Final answer:
The probability of exactly two out of five 6-sided dice showing a 1 or 2 is found using the binomial probability formula and is 80/243.
Step-by-step explanation:
The question involves calculating the probability that exactly two out of five 6-sided dice show a 1 or a 2.
Each die has a 1/3 chance of showing 1 or 2, and 2/3 chance of showing another number.
The probability of exactly two dice showing 1 or 2 can be calculated using the binomial probability formula:
P(X=k) = C(n, k) * (p^k) * ((1-p)^(n-k))
where:
- C(n, k) = Number of combinations of n items taken k at a time
- n = Total number of trials (in this case, 5 dice)
- k = Number of successful trials (in this case, 2 dice showing 1 or 2)
- p = Probability of a single successful trial (1 or 2 showing on a die, which is 1/3)
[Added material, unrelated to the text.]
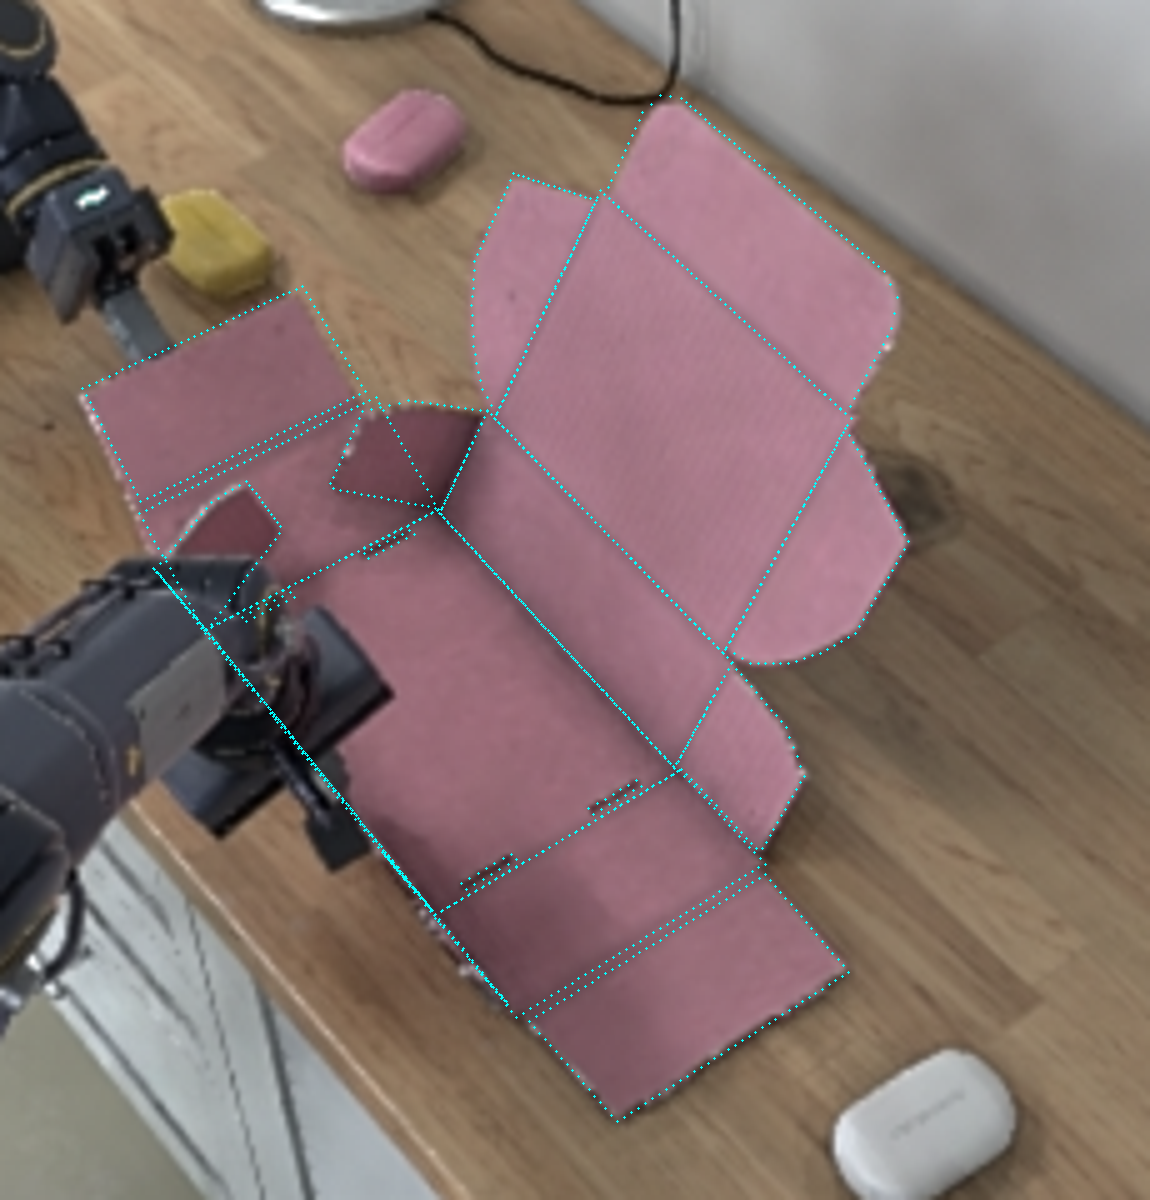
- 1-p = Probability of a single unsuccessful trial
Using this formula, we find:
P(X=2) = C(5, 2) * (1/3)^2 * (2/3)^3
C(5, 2) is the number of ways to pick 2 successful dice out of 5, which is 10. Therefore:
P(X=2) = 10 * (1/9) * (8/27) = 10 * (8/243) = 80/243
The probability of exactly two dice showing a 1 or 2, when five 6-sided dice are rolled is 80/243.